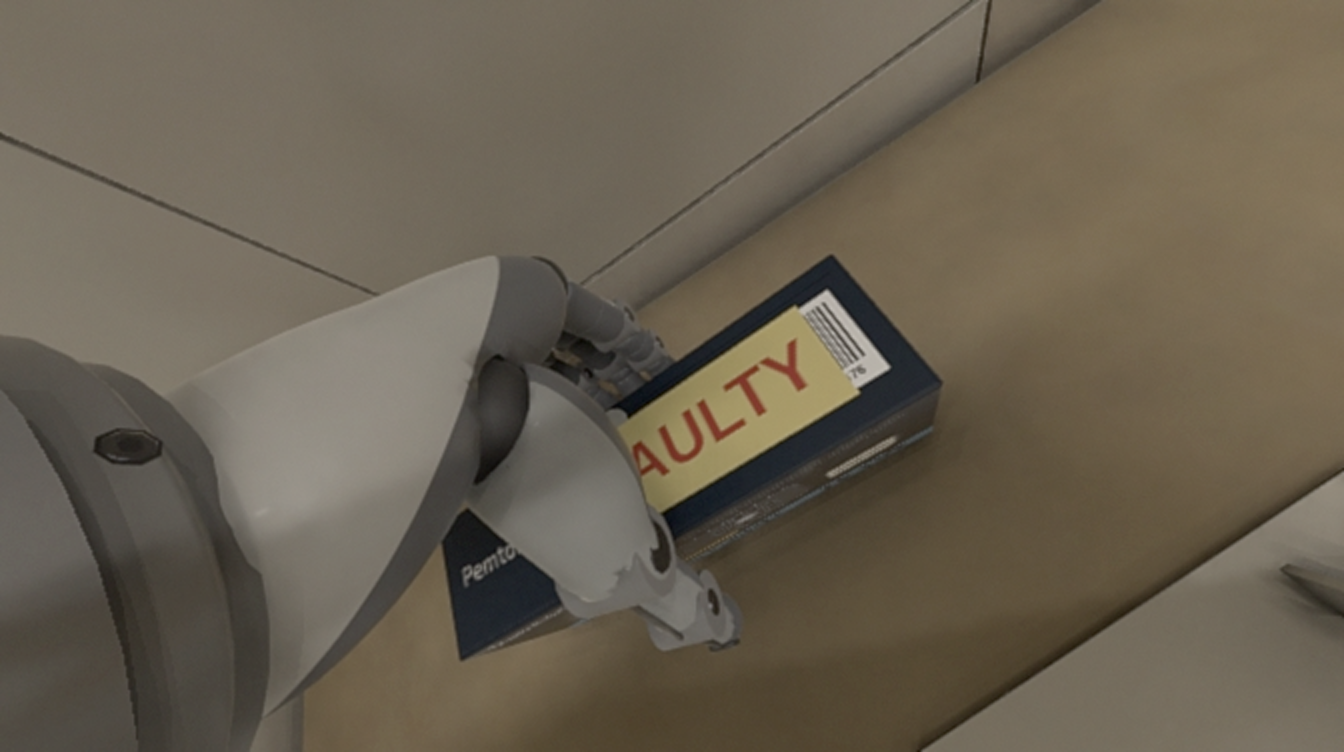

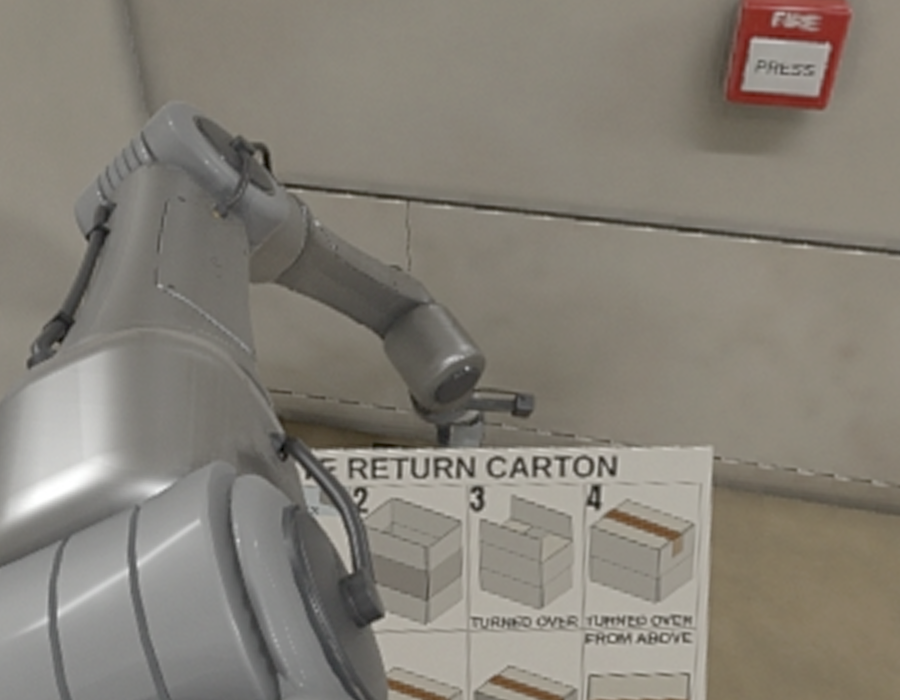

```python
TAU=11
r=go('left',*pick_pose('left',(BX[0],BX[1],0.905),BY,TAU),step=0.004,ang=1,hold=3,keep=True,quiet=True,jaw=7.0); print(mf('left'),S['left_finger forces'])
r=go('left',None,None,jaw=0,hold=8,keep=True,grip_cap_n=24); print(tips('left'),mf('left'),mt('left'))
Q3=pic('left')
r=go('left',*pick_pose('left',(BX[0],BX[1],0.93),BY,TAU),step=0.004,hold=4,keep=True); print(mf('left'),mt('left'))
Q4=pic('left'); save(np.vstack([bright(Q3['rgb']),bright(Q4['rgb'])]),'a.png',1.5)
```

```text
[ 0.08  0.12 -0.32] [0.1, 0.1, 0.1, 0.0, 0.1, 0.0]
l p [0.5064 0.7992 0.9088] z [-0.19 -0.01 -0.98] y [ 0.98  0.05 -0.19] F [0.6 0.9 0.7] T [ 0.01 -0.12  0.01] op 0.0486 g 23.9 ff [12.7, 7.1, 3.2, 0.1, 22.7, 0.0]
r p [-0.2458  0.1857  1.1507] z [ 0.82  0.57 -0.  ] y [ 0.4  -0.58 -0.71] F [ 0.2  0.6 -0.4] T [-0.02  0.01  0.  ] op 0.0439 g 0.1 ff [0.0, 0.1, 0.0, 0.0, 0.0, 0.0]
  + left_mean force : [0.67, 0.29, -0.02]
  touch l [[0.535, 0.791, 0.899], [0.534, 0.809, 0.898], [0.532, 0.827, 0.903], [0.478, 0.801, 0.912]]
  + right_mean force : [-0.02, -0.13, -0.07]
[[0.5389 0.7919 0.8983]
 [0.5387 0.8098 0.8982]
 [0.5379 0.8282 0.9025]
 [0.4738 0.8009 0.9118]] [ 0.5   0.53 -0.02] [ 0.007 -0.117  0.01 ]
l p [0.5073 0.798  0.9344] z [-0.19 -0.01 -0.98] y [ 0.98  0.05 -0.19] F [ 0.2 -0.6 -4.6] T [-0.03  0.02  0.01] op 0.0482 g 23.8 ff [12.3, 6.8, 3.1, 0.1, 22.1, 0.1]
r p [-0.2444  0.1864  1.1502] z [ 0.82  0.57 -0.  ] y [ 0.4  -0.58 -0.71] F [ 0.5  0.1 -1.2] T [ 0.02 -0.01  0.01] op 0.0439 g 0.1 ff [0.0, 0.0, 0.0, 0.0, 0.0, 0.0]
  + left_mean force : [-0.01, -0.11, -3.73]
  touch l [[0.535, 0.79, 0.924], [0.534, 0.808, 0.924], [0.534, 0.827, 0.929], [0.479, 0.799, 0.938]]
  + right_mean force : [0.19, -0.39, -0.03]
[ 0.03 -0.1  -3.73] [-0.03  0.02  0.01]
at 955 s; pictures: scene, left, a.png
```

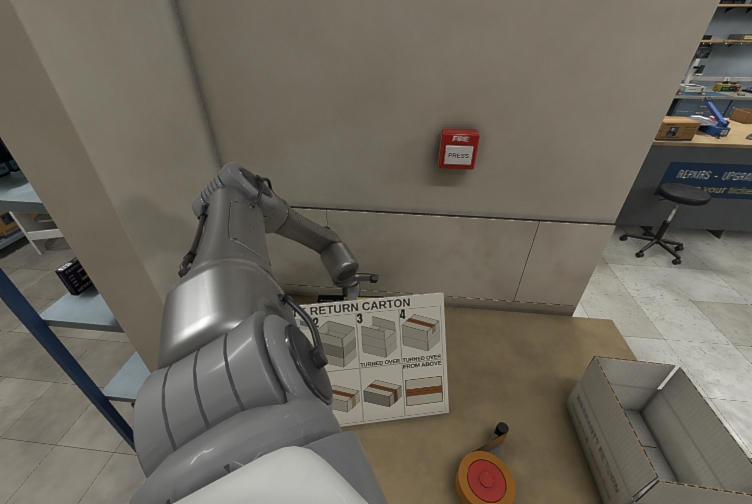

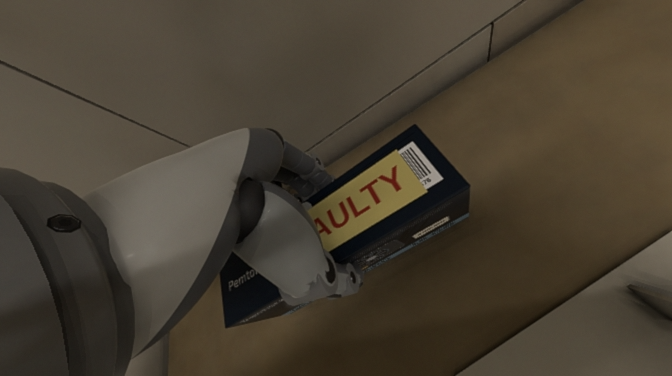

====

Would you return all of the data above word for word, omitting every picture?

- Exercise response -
```python
TAU=11
r=go('left',*pick_pose('left',(BX[0],BX[1],0.905),BY,TAU),step=0.004,ang=1,hold=3,keep=True,quiet=True,jaw=7.0); print(mf('left'),S['left_finger forces'])
r=go('left',None,None,jaw=0,hold=8,keep=True,grip_cap_n=24); print(tips('left'),mf('left'),mt('left'))
Q3=pic('left')
r=go('left',*pick_pose('left',(BX[0],BX[1],0.93),BY,TAU),step=0.004,hold=4,keep=True); print(mf('left'),mt('left'))
Q4=pic('left'); save(np.vstack([bright(Q3['rgb']),bright(Q4['rgb'])]),'a.png',1.5)
```

```text
[ 0.08  0.12 -0.32] [0.1, 0.1, 0.1, 0.0, 0.1, 0.0]
l p [0.5064 0.7992 0.9088] z [-0.19 -0.01 -0.98] y [ 0.98  0.05 -0.19] F [0.6 0.9 0.7] T [ 0.01 -0.12  0.01] op 0.0486 g 23.9 ff [12.7, 7.1, 3.2, 0.1, 22.7, 0.0]
r p [-0.2458  0.1857  1.1507] z [ 0.82  0.57 -0.  ] y [ 0.4  -0.58 -0.71] F [ 0.2  0.6 -0.4] T [-0.02  0.01  0.  ] op 0.0439 g 0.1 ff [0.0, 0.1, 0.0, 0.0, 0.0, 0.0]
  + left_mean force : [0.67, 0.29, -0.02]
  touch l [[0.535, 0.791, 0.899], [0.534, 0.809, 0.898], [0.532, 0.827, 0.903], [0.478, 0.801, 0.912]]
  + right_mean force : [-0.02, -0.13, -0.07]
[[0.5389 0.7919 0.8983]
 [0.5387 0.8098 0.8982]
 [0.5379 0.8282 0.9025]
 [0.4738 0.8009 0.9118]] [ 0.5   0.53 -0.02] [ 0.007 -0.117  0.01 ]
l p [0.5073 0.798  0.9344] z [-0.19 -0.01 -0.98] y [ 0.98  0.05 -0.19] F [ 0.2 -0.6 -4.6] T [-0.03  0.02  0.01] op 0.0482 g 23.8 ff [12.3, 6.8, 3.1, 0.1, 22.1, 0.1]
r p [-0.2444  0.1864  1.1502] z [ 0.82  0.57 -0.  ] y [ 0.4  -0.58 -0.71] F [ 0.5  0.1 -1.2] T [ 0.02 -0.01  0.01] op 0.0439 g 0.1 ff [0.0, 0.0, 0.0, 0.0, 0.0, 0.0]
  + left_mean force : [-0.01, -0.11, -3.73]
  touch l [[0.535, 0.79, 0.924], [0.534, 0.808, 0.924], [0.534, 0.827, 0.929], [0.479, 0.799, 0.938]]
  + right_mean force : [0.19, -0.39, -0.03]
[ 0.03 -0.1  -3.73] [-0.03  0.02  0.01]
at 955 s; pictures: scene, left, a.png
```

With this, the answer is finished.